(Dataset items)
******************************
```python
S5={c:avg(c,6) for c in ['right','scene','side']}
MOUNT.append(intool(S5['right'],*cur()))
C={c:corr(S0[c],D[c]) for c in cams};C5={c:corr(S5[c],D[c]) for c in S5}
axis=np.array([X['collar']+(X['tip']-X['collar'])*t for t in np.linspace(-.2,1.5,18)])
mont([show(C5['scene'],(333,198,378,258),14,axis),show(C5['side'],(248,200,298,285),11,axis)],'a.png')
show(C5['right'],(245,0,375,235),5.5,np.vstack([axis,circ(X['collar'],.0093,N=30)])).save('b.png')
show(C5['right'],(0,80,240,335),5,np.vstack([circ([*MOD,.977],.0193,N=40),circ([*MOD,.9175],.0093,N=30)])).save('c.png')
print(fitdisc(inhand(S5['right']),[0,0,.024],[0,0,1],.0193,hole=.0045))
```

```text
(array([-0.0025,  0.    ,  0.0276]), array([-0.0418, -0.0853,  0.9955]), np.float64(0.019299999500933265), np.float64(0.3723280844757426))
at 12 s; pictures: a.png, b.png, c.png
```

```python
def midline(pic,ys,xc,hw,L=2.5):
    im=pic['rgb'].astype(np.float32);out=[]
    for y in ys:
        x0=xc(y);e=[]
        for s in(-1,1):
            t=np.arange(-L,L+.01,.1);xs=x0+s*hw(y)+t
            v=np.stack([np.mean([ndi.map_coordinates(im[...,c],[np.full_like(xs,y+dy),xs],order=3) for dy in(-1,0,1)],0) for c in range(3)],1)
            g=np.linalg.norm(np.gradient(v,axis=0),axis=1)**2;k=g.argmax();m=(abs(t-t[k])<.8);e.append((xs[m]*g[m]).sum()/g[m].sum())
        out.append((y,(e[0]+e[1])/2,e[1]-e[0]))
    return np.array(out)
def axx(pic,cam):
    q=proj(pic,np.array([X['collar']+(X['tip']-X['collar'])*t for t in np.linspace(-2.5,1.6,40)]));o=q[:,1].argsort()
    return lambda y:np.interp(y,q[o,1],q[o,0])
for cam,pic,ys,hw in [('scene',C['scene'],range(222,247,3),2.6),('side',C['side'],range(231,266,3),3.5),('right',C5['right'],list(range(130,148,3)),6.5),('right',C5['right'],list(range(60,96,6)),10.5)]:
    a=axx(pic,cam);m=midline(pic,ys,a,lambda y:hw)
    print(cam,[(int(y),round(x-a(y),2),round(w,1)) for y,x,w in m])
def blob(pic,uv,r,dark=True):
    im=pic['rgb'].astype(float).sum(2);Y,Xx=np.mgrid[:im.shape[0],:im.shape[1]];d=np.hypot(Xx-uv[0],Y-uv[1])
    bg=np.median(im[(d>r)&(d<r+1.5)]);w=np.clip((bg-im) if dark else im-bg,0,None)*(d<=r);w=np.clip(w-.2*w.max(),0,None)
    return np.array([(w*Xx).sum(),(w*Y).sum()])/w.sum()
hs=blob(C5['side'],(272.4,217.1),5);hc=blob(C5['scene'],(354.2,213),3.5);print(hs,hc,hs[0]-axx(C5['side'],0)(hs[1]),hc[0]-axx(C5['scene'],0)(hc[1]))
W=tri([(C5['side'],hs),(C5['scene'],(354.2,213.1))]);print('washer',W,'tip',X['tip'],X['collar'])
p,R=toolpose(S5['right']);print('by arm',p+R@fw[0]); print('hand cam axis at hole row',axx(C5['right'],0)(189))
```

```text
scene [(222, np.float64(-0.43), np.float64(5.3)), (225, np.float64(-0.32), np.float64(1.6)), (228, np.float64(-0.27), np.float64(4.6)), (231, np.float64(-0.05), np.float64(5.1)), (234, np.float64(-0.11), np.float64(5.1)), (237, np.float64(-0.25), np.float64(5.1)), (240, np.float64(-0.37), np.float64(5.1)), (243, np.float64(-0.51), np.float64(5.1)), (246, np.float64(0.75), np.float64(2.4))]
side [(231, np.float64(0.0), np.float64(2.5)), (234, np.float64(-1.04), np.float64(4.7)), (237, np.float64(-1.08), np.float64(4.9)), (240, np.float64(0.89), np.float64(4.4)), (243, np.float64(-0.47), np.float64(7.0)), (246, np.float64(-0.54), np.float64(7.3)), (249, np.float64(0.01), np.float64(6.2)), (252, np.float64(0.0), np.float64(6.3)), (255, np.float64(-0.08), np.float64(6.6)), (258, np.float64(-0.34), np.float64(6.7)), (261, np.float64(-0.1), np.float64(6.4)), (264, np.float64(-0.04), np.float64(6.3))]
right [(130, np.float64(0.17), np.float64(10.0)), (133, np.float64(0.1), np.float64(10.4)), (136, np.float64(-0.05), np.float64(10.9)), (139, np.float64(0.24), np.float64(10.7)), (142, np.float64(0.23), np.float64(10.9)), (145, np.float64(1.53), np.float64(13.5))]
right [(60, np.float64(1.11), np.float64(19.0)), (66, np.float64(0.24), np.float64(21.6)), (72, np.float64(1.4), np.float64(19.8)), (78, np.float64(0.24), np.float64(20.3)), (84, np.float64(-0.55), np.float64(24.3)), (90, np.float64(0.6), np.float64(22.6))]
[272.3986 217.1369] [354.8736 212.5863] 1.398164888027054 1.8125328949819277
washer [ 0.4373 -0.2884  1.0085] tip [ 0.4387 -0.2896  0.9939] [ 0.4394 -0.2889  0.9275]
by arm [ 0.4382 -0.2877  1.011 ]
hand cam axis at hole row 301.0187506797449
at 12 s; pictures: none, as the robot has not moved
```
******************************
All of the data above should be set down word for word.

```python
S5={c:avg(c,6) for c in ['right','scene','side']}
MOUNT.append(intool(S5['right'],*cur()))
C={c:corr(S0[c],D[c]) for c in cams};C5={c:corr(S5[c],D[c]) for c in S5}
axis=np.array([X['collar']+(X['tip']-X['collar'])*t for t in np.linspace(-.2,1.5,18)])
mont([show(C5['scene'],(333,198,378,258),14,axis),show(C5['side'],(248,200,298,285),11,axis)],'a.png')
show(C5['right'],(245,0,375,235),5.5,np.vstack([axis,circ(X['collar'],.0093,N=30)])).save('b.png')
show(C5['right'],(0,80,240,335),5,np.vstack([circ([*MOD,.977],.0193,N=40),circ([*MOD,.9175],.0093,N=30)])).save('c.png')
print(fitdisc(inhand(S5['right']),[0,0,.024],[0,0,1],.0193,hole=.0045))
```

```text
(array([-0.0025,  0.    ,  0.0276]), array([-0.0418, -0.0853,  0.9955]), np.float64(0.019299999500933265), np.float64(0.3723280844757426))
at 12 s; pictures: a.png, b.png, c.png
```

```python
def midline(pic,ys,xc,hw,L=2.5):
    im=pic['rgb'].astype(np.float32);out=[]
    for y in ys:
        x0=xc(y);e=[]
        for s in(-1,1):
            t=np.arange(-L,L+.01,.1);xs=x0+s*hw(y)+t
            v=np.stack([np.mean([ndi.map_coordinates(im[...,c],[np.full_like(xs,y+dy),xs],order=3) for dy in(-1,0,1)],0) for c in range(3)],1)
            g=np.linalg.norm(np.gradient(v,axis=0),axis=1)**2;k=g.argmax();m=(abs(t-t[k])<.8);e.append((xs[m]*g[m]).sum()/g[m].sum())
        out.append((y,(e[0]+e[1])/2,e[1]-e[0]))
    return np.array(out)
def axx(pic,cam):
    q=proj(pic,np.array([X['collar']+(X['tip']-X['collar'])*t for t in np.linspace(-2.5,1.6,40)]));o=q[:,1].argsort()
    return lambda y:np.interp(y,q[o,1],q[o,0])
for cam,pic,ys,hw in [('scene',C['scene'],range(222,247,3),2.6),('side',C['side'],range(231,266,3),3.5),('right',C5['right'],list(range(130,148,3)),6.5),('right',C5['right'],list(range(60,96,6)),10.5)]:
    a=axx(pic,cam);m=midline(pic,ys,a,lambda y:hw)
    print(cam,[(int(y),round(x-a(y),2),round(w,1)) for y,x,w in m])
def blob(pic,uv,r,dark=True):
    im=pic['rgb'].astype(float).sum(2);Y,Xx=np.mgrid[:im.shape[0],:im.shape[1]];d=np.hypot(Xx-uv[0],Y-uv[1])
    bg=np.median(im[(d>r)&(d<r+1.5)]);w=np.clip((bg-im) if dark else im-bg,0,None)*(d<=r);w=np.clip(w-.2*w.max(),0,None)
    return np.array([(w*Xx).sum(),(w*Y).sum()])/w.sum()
hs=blob(C5['side'],(272.4,217.1),5);hc=blob(C5['scene'],(354.2,213),3.5);print(hs,hc,hs[0]-axx(C5['side'],0)(hs[1]),hc[0]-axx(C5['scene'],0)(hc[1]))
W=tri([(C5['side'],hs),(C5['scene'],(354.2,213.1))]);print('washer',W,'tip',X['tip'],X['collar'])
p,R=toolpose(S5['right']);print('by arm',p+R@fw[0]); print('hand cam axis at hole row',axx(C5['right'],0)(189))
```

```text
scene [(222, np.float64(-0.43), np.float64(5.3)), (225, np.float64(-0.32), np.float64(1.6)), (228, np.float64(-0.27), np.float64(4.6)), (231, np.float64(-0.05), np.float64(5.1)), (234, np.float64(-0.11), np.float64(5.1)), (237, np.float64(-0.25), np.float64(5.1)), (240, np.float64(-0.37), np.float64(5.1)), (243, np.float64(-0.51), np.float64(5.1)), (246, np.float64(0.75), np.float64(2.4))]
side [(231, np.float64(0.0), np.float64(2.5)), (234, np.float64(-1.04), np.float64(4.7)), (237, np.float64(-1.08), np.float64(4.9)), (240, np.float64(0.89), np.float64(4.4)), (243, np.float64(-0.47), np.float64(7.0)), (246, np.float64(-0.54), np.float64(7.3)), (249, np.float64(0.01), np.float64(6.2)), (252, np.float64(0.0), np.float64(6.3)), (255, np.float64(-0.08), np.float64(6.6)), (258, np.float64(-0.34), np.float64(6.7)), (261, np.float64(-0.1), np.float64(6.4)), (264, np.float64(-0.04), np.float64(6.3))]
right [(130, np.float64(0.17), np.float64(10.0)), (133, np.float64(0.1), np.float64(10.4)), (136, np.float64(-0.05), np.float64(10.9)), (139, np.float64(0.24), np.float64(10.7)), (142, np.float64(0.23), np.float64(10.9)), (145, np.float64(1.53), np.float64(13.5))]
right [(60, np.float64(1.11), np.float64(19.0)), (66, np.float64(0.24), np.float64(21.6)), (72, np.float64(1.4), np.float64(19.8)), (78, np.float64(0.24), np.float64(20.3)), (84, np.float64(-0.55), np.float64(24.3)), (90, np.float64(0.6), np.float64(22.6))]
[272.3986 217.1369] [354.8736 212.5863] 1.398164888027054 1.8125328949819277
washer [ 0.4373 -0.2884  1.0085] tip [ 0.4387 -0.2896  0.9939] [ 0.4394 -0.2889  0.9275]
by arm [ 0.4382 -0.2877  1.011 ]
hand cam axis at hole row 301.0187506797449
at 12 s; pictures: none, as the robot has not moved
```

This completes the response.